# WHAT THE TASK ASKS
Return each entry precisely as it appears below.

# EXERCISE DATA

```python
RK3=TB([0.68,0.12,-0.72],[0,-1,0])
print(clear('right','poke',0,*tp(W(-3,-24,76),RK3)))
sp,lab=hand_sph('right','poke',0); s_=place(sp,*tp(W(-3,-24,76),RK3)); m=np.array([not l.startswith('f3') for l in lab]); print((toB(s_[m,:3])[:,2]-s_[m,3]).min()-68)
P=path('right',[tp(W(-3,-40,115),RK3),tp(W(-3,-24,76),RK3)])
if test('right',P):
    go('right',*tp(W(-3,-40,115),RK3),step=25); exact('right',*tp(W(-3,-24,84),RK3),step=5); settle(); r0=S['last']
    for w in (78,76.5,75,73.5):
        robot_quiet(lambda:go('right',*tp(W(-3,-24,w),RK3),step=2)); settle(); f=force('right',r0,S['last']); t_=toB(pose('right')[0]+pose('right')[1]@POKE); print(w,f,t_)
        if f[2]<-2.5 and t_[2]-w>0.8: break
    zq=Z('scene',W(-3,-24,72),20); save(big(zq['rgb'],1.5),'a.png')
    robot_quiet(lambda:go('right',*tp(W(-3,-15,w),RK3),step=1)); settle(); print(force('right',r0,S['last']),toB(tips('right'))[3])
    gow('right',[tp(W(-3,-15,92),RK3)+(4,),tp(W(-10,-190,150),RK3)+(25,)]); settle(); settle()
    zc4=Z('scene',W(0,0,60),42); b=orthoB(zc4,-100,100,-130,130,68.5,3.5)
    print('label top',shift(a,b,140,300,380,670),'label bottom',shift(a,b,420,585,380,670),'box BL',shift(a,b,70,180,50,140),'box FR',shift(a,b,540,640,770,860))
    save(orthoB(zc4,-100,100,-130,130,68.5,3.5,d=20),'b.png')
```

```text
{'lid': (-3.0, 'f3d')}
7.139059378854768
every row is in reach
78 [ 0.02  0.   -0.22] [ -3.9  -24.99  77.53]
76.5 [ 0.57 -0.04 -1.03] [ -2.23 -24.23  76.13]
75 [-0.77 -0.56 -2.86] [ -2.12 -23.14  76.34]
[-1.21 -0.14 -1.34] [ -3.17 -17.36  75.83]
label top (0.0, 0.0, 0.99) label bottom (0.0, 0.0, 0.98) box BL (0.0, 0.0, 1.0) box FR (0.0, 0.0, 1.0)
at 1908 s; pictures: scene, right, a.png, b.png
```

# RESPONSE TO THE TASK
```python
RK3=TB([0.68,0.12,-0.72],[0,-1,0])
print(clear('right','poke',0,*tp(W(-3,-24,76),RK3)))
sp,lab=hand_sph('right','poke',0); s_=place(sp,*tp(W(-3,-24,76),RK3)); m=np.array([not l.startswith('f3') for l in lab]); print((toB(s_[m,:3])[:,2]-s_[m,3]).min()-68)
P=path('right',[tp(W(-3,-40,115),RK3),tp(W(-3,-24,76),RK3)])
if test('right',P):
    go('right',*tp(W(-3,-40,115),RK3),step=25); exact('right',*tp(W(-3,-24,84),RK3),step=5); settle(); r0=S['last']
    for w in (78,76.5,75,73.5):
        robot_quiet(lambda:go('right',*tp(W(-3,-24,w),RK3),step=2)); settle(); f=force('right',r0,S['last']); t_=toB(pose('right')[0]+pose('right')[1]@POKE); print(w,f,t_)
        if f[2]<-2.5 and t_[2]-w>0.8: break
    zq=Z('scene',W(-3,-24,72),20); save(big(zq['rgb'],1.5),'a.png')
    robot_quiet(lambda:go('right',*tp(W(-3,-15,w),RK3),step=1)); settle(); print(force('right',r0,S['last']),toB(tips('right'))[3])
    gow('right',[tp(W(-3,-15,92),RK3)+(4,),tp(W(-10,-190,150),RK3)+(25,)]); settle(); settle()
    zc4=Z('scene',W(0,0,60),42); b=orthoB(zc4,-100,100,-130,130,68.5,3.5)
    print('label top',shift(a,b,140,300,380,670),'label bottom',shift(a,b,420,585,380,670),'box BL',shift(a,b,70,180,50,140),'box FR',shift(a,b,540,640,770,860))
    save(orthoB(zc4,-100,100,-130,130,68.5,3.5,d=20),'b.png')
```

```text
{'lid': (-3.0, 'f3d')}
7.139059378854768
every row is in reach
78 [ 0.02  0.   -0.22] [ -3.9  -24.99  77.53]
76.5 [ 0.57 -0.04 -1.03] [ -2.23 -24.23  76.13]
75 [-0.77 -0.56 -2.86] [ -2.12 -23.14  76.34]
[-1.21 -0.14 -1.34] [ -3.17 -17.36  75.83]
label top (0.0, 0.0, 0.99) label bottom (0.0, 0.0, 0.98) box BL (0.0, 0.0, 1.0) box FR (0.0, 0.0, 1.0)
at 1908 s; pictures: scene, right, a.png, b.png
```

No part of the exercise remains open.